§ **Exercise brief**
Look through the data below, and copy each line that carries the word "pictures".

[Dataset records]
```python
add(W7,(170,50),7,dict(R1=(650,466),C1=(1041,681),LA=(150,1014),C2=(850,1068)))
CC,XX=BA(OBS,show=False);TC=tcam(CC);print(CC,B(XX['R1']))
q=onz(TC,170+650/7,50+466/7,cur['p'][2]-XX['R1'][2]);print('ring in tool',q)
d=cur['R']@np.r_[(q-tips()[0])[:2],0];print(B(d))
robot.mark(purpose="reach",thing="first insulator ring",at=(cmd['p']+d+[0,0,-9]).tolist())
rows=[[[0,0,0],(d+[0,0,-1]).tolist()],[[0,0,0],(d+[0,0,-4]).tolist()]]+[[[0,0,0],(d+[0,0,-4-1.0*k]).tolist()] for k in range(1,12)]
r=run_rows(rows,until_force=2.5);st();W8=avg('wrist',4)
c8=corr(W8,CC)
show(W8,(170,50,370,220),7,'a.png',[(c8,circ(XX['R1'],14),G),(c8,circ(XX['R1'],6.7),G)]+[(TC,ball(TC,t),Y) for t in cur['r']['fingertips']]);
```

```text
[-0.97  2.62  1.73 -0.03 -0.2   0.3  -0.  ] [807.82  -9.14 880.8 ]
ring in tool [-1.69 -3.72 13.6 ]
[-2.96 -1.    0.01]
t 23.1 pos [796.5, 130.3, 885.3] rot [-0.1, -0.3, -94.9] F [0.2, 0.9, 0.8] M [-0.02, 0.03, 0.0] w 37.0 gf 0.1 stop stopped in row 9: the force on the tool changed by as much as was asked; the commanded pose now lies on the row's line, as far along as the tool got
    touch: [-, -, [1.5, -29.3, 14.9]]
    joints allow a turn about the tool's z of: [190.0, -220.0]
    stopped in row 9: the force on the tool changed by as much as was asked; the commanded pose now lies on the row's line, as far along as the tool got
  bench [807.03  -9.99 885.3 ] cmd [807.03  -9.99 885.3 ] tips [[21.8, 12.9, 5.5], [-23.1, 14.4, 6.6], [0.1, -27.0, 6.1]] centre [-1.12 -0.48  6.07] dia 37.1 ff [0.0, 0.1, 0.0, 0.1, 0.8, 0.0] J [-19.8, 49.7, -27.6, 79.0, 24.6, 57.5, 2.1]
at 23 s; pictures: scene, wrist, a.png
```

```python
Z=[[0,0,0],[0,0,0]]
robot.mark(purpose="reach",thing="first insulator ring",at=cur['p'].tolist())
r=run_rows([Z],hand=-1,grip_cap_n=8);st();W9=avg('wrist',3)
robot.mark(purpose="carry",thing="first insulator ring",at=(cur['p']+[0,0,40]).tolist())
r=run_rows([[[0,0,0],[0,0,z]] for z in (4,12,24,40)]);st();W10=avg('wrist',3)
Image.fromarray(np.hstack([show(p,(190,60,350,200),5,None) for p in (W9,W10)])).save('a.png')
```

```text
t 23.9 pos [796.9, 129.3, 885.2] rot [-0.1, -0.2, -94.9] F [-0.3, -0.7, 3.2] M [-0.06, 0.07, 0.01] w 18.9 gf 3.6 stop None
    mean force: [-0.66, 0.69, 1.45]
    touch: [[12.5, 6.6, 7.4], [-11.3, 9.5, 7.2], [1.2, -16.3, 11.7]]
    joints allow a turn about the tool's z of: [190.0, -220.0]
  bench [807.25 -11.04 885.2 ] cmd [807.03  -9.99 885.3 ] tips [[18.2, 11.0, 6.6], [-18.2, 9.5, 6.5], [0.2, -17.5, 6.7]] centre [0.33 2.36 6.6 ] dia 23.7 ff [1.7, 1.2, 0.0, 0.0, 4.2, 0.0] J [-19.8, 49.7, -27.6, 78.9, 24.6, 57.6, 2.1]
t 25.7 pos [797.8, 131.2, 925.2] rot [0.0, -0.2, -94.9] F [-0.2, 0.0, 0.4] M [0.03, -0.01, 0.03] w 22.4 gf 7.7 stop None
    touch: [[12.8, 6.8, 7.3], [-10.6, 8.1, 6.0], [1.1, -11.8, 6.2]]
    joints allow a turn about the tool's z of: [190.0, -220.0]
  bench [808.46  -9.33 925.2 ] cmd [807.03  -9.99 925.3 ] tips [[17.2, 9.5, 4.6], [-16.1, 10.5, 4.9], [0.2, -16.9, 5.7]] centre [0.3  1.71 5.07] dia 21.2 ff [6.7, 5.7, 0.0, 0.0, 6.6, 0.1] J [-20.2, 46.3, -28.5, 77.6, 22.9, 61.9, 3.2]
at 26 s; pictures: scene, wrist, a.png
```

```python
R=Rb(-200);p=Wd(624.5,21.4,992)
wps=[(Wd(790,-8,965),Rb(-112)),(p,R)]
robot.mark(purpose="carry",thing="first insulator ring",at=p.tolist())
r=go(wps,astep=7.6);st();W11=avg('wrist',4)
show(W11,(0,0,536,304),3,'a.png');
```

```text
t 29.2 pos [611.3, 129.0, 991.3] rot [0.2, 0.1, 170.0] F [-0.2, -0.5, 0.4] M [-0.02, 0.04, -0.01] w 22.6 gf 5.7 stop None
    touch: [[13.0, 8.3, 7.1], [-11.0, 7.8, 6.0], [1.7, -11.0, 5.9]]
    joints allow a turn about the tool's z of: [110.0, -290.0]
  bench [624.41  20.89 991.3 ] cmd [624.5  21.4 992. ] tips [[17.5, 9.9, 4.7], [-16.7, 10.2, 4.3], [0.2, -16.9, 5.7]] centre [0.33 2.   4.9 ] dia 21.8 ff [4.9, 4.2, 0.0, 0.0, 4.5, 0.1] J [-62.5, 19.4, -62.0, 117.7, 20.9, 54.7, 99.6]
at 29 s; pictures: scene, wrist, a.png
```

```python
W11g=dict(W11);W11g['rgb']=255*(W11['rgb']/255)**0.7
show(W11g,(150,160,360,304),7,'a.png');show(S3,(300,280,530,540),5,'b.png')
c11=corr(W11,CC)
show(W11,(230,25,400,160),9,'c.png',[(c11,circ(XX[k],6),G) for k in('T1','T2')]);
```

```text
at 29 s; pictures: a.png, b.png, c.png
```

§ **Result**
at 23 s; pictures: scene, wrist, a.png
at 26 s; pictures: scene, wrist, a.png
at 29 s; pictures: scene, wrist, a.png
at 29 s; pictures: a.png, b.png, c.png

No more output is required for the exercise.